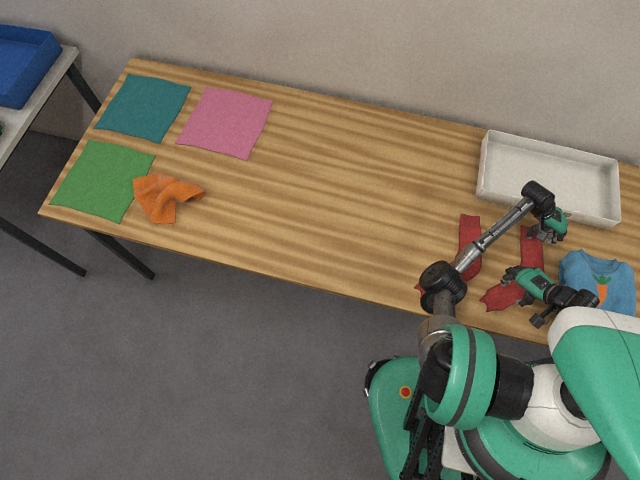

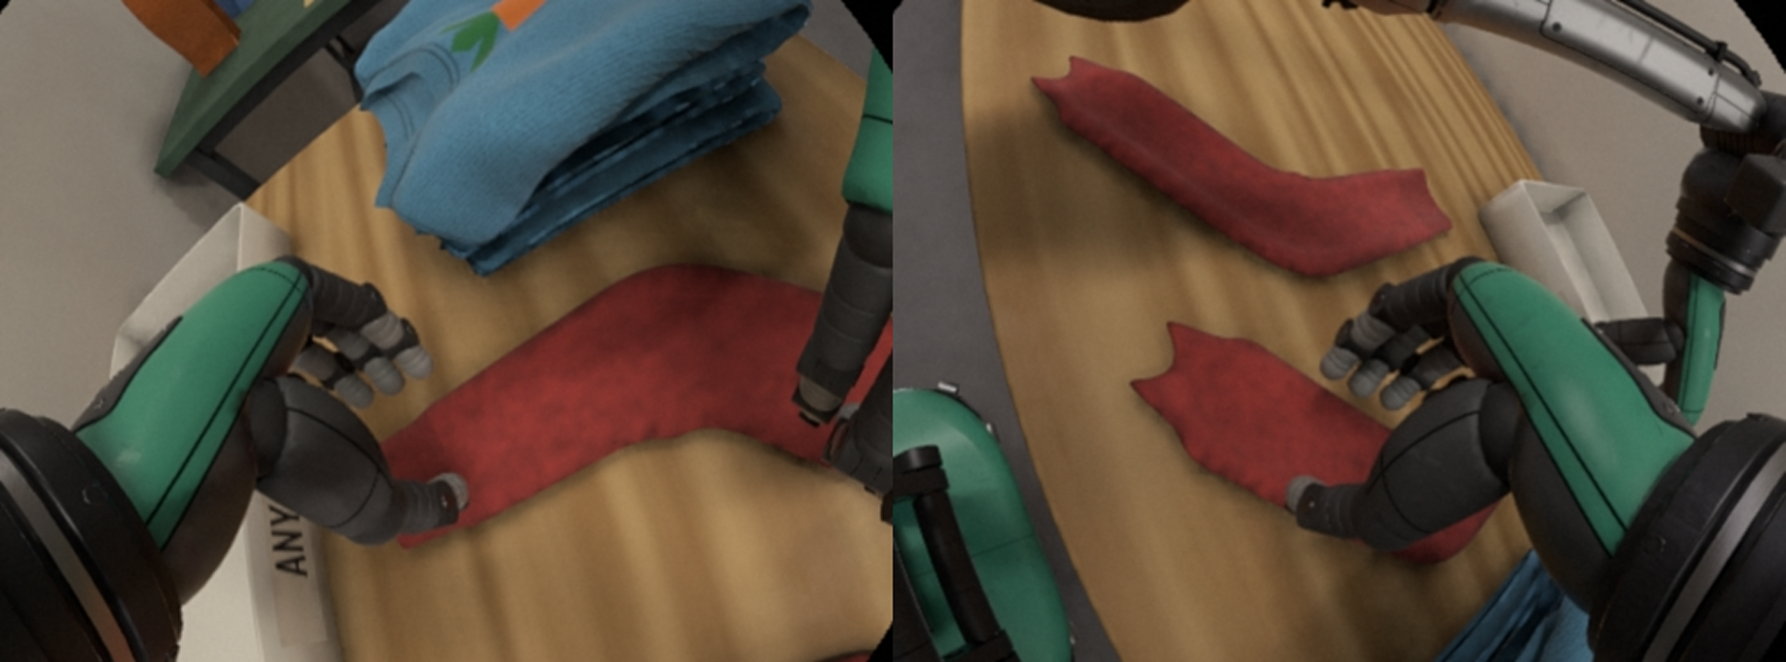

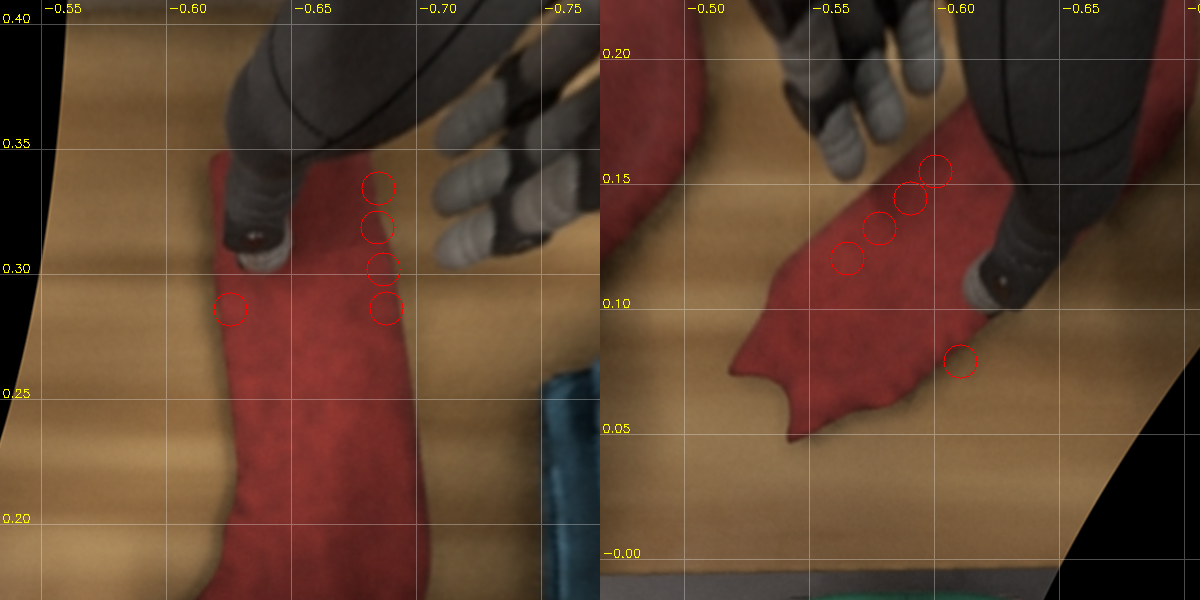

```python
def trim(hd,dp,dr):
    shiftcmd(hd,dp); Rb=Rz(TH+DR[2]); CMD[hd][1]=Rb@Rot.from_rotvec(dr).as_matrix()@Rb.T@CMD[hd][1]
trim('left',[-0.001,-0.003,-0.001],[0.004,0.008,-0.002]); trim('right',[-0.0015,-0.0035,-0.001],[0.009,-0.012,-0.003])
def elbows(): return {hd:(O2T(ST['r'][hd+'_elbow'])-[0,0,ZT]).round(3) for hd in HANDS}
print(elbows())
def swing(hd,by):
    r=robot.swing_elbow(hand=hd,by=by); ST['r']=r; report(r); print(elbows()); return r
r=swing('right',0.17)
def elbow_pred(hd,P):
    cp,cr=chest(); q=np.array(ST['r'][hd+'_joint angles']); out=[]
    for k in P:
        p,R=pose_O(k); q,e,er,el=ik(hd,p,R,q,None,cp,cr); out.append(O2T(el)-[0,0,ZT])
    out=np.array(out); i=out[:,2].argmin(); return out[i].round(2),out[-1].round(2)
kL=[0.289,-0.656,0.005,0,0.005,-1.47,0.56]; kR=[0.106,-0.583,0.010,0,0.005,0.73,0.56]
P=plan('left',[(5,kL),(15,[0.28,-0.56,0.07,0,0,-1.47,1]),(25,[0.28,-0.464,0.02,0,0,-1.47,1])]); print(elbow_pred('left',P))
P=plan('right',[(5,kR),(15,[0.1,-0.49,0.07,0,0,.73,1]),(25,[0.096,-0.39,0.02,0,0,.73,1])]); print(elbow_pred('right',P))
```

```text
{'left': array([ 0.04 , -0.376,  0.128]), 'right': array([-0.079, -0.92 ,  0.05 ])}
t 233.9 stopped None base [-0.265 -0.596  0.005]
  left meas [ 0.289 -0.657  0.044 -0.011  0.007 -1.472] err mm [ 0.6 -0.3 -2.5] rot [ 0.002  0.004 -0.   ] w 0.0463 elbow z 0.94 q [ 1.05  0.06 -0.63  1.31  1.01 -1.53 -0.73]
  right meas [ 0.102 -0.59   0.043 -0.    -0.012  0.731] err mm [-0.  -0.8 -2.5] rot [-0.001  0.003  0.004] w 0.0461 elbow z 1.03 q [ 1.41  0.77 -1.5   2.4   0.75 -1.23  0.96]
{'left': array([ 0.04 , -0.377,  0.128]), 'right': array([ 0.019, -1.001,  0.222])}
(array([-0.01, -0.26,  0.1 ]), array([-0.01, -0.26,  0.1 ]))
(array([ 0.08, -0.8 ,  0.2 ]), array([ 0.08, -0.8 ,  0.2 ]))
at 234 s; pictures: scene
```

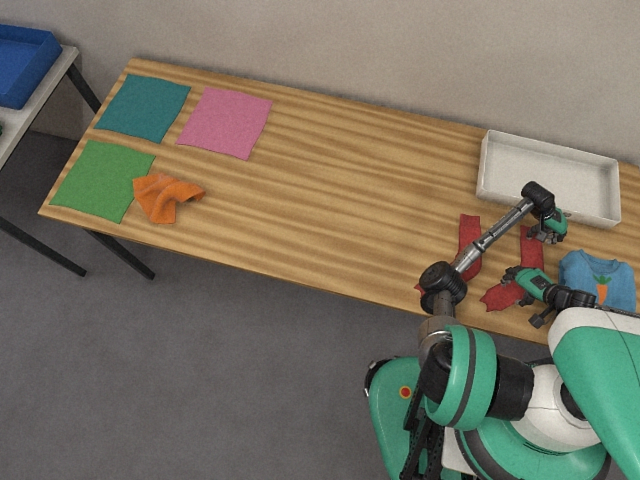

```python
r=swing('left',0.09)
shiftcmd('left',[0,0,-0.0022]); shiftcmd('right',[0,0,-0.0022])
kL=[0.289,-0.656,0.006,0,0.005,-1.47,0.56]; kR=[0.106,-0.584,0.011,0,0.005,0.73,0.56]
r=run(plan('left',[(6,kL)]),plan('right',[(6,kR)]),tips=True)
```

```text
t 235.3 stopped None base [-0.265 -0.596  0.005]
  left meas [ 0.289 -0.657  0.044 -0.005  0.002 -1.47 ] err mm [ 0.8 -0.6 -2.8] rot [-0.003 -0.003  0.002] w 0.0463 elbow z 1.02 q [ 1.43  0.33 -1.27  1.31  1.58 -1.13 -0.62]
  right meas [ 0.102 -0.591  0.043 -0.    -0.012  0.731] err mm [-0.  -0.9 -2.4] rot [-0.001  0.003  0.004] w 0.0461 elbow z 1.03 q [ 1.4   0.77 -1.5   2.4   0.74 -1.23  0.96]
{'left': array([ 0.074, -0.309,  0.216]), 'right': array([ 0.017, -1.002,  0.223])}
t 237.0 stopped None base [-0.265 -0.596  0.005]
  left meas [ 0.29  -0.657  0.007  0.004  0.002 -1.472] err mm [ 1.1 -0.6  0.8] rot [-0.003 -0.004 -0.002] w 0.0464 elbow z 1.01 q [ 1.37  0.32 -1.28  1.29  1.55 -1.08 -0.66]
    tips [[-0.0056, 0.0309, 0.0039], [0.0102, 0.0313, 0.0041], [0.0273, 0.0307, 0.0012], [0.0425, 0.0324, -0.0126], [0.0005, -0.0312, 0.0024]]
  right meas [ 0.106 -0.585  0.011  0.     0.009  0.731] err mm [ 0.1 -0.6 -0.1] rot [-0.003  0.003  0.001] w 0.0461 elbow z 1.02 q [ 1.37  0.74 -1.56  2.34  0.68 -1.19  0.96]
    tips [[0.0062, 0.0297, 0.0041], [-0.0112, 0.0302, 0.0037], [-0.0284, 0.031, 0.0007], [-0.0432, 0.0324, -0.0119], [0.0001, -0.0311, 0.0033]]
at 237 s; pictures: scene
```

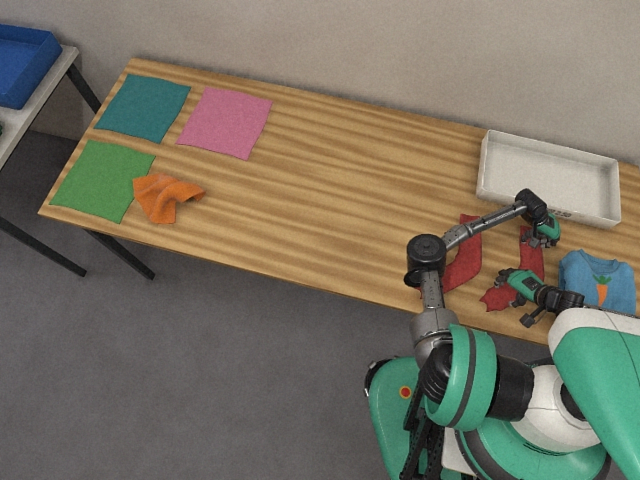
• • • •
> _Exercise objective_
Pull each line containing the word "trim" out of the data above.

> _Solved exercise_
def trim(hd,dp,dr):
trim('left',[-0.001,-0.003,-0.001],[0.004,0.008,-0.002]); trim('right',[-0.0015,-0.0035,-0.001],[0.009,-0.012,-0.003])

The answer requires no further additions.